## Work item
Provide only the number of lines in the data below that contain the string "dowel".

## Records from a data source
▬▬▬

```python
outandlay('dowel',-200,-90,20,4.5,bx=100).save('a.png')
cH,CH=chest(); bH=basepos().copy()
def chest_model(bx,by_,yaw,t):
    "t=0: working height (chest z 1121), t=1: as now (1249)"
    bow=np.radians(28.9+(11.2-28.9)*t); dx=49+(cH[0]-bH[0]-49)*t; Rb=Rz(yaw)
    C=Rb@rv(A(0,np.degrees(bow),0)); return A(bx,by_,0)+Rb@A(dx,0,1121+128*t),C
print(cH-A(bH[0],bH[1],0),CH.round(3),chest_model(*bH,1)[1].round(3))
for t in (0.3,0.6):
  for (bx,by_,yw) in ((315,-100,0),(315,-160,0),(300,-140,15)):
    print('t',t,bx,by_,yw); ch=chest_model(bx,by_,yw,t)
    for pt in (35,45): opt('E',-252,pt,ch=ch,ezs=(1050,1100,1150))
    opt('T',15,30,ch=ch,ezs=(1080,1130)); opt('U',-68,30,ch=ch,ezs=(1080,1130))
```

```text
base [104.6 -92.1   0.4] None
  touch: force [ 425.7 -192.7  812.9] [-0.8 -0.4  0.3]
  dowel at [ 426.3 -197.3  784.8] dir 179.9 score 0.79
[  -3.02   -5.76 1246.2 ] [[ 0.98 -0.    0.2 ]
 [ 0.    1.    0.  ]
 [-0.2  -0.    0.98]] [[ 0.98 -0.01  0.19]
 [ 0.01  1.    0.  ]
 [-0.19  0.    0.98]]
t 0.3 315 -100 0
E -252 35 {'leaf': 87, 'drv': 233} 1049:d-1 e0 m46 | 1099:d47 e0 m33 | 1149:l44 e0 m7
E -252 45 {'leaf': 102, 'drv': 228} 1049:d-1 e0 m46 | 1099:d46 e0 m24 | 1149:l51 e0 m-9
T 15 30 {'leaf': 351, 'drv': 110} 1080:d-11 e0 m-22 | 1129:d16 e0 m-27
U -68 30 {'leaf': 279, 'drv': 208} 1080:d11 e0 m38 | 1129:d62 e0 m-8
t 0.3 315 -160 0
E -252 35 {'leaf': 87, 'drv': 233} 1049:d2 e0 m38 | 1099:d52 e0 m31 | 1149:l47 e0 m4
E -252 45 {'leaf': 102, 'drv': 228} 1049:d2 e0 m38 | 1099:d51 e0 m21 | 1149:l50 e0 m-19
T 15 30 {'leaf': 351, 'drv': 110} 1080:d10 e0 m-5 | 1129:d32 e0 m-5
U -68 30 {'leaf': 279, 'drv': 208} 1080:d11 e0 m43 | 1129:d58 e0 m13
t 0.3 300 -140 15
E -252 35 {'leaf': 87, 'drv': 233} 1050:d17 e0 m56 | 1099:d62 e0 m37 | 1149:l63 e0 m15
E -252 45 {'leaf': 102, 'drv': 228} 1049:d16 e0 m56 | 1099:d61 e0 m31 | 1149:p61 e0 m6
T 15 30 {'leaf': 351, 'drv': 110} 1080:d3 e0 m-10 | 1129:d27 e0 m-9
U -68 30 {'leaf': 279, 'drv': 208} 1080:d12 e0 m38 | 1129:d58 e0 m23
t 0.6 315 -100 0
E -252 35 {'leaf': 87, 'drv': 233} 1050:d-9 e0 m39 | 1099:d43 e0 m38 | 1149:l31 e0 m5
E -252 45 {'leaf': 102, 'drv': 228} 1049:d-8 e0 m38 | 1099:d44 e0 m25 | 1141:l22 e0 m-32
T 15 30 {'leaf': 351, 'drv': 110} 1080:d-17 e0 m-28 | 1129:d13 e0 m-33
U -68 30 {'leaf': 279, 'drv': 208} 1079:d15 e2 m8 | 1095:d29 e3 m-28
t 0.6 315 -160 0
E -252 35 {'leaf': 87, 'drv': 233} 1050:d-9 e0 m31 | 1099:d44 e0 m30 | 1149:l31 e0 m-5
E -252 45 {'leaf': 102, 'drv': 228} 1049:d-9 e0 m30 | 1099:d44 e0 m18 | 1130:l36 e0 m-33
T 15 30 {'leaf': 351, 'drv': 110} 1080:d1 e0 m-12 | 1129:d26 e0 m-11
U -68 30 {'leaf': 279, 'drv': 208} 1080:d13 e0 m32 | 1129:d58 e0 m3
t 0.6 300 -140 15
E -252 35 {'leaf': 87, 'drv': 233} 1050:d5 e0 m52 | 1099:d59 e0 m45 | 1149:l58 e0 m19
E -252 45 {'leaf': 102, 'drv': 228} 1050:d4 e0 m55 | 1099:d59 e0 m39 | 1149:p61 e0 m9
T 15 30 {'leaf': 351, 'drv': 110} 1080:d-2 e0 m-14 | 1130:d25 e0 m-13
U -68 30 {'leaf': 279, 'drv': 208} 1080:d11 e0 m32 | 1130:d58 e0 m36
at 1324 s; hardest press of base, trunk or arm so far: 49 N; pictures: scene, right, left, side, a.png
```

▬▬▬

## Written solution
2